Now, let's see how range works,
  1. var fruitRange = fruits[1..3]; // Returns "Orange" and "Banana"  
The starting index in the range is inclusive, but the end index is exclusive.
Below are some examples showing how you can use range to get items in the sequence.
  1. var allFruits = fruits[..]; // Returns all the fruits in array  
  2. var first2Fruits = fruits[..2]; // Returns first 2 fruits  
  3. var last2Fruits = fruits[3..]; // Returns last 2 fruits  
Similar functionality can be achieved by calling System.Index and System.Range factory methods instead of ^ and .. operators. However, it will require lot of code to write.

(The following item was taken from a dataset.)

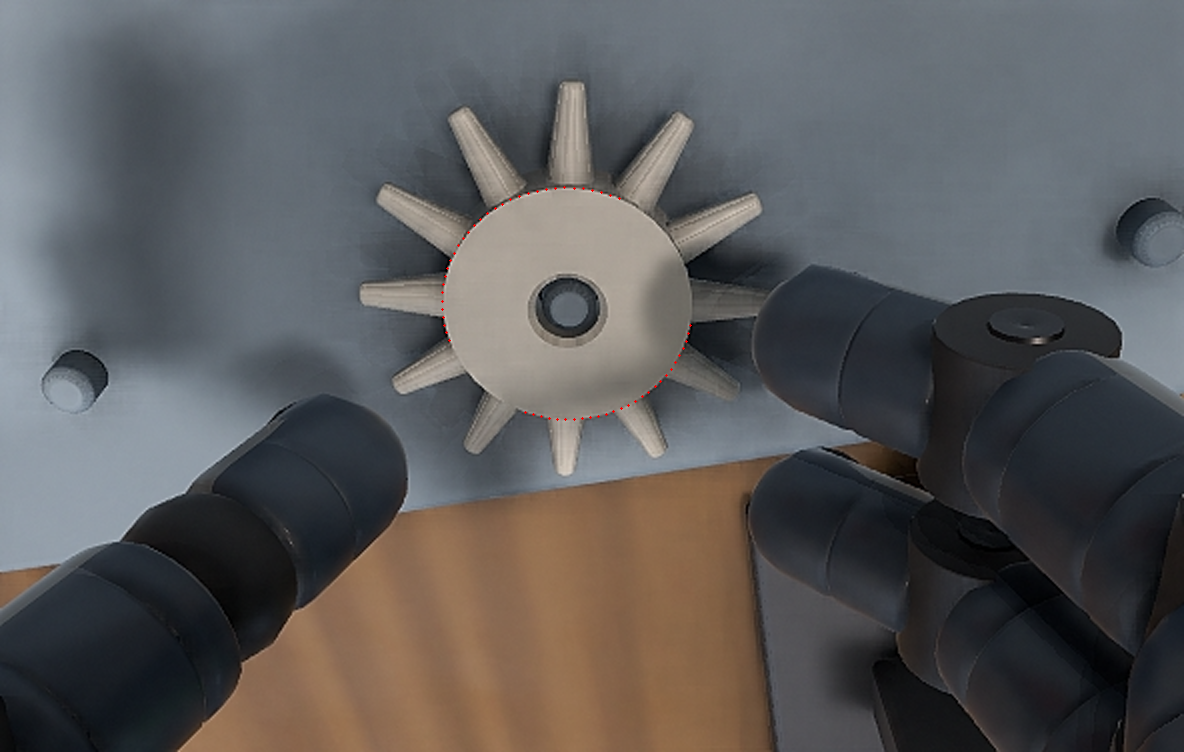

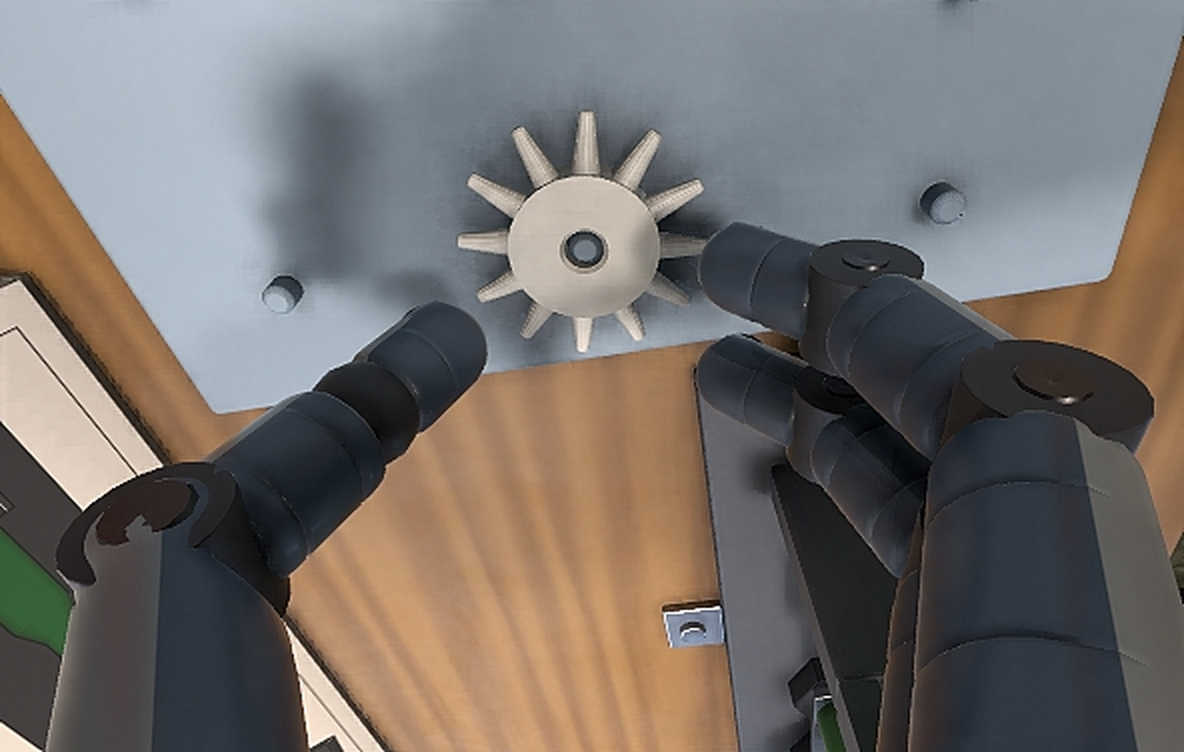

null coalescing assignment

C# 8.0 introduces the null coalescing assignment operator ??= which ensures that the variable is assigned value only if it is null. Let' see in the below example. 
  1. List<int> numbersList = null;  
  2. //Check if numberList is null  
  3. if(numbersList == null)  
  4. {  
  5.    //then assign value  
  6.    numbersList = new List<int>();  
  7. }  
  8. //Above can be achieved with ??=  
  9. numbersList ??= new List<int>();  
Note, it will not throw any exception if the variable is not null. It will skip the assignment.

Disposable ref struct 

In C# 7.2, structs with ref keyword were introduced so that they can be used in a high-performance scenario. But these ref structs are not allowed to implement any interface. So they can't implement IDisposable interface as well. But in C# 8.0 we can make them disposable by simply defining the Dispose method.
  1. ref struct Person  
  2. {  
  3.    //..  
  4.    public void Dispose()  
  5.    {  
  6.    //clean up unmanaged code here  
  7.    }  
  8. }  

Static local functions

If you want your local function should not use variables from enclosing scope (outer function), then use a static modifier to a local function. If you try to use a variable from the enclosing scope, it will give you an error.
  1. void SendMessage()  
  2. {  
  3.    string name = "John";  
  4.    Console.WriteLine();  
  6.    static string GetMessage()  
  7.    {  
  8.       return $"Hello {name}";  
  9.    }  
  10. }  
We are using the 'name' variable inside a static function. Thus, we are getting an error, as shown below:
error CS8421: A static local function cannot contain a reference to 'name'. 

Using declaration 

With the using declaration, the objects are disposed automatically. In C# 8.0 there's no need to use curly braces to define the scope of the object. See the following example,
  1. using var reader = new StreamReader(@"C:\test\data.txt");  
  2. var content = reader.ReadToEnd();  
  3. Console.WriteLine($"File length: {content.Length}");  
Is equivalent to,
  1. using (var reader = new StreamReader(@"C:\test\data.txt"))  
  2. {  
  3.    var content = reader.ReadToEnd();  
  4.    Console.WriteLine($"File length: {content.Length}");  
  5. }  
With the new syntax (without curly braces), the object is disposed when the closing brace for the method is reached. Whereas with older using statement (with braces), the object is disposed when closing brace of using statement is reached.  
I tried to explain the above features in a simple way. I hope this will help you all understand and use them in future. Thanks for reading article!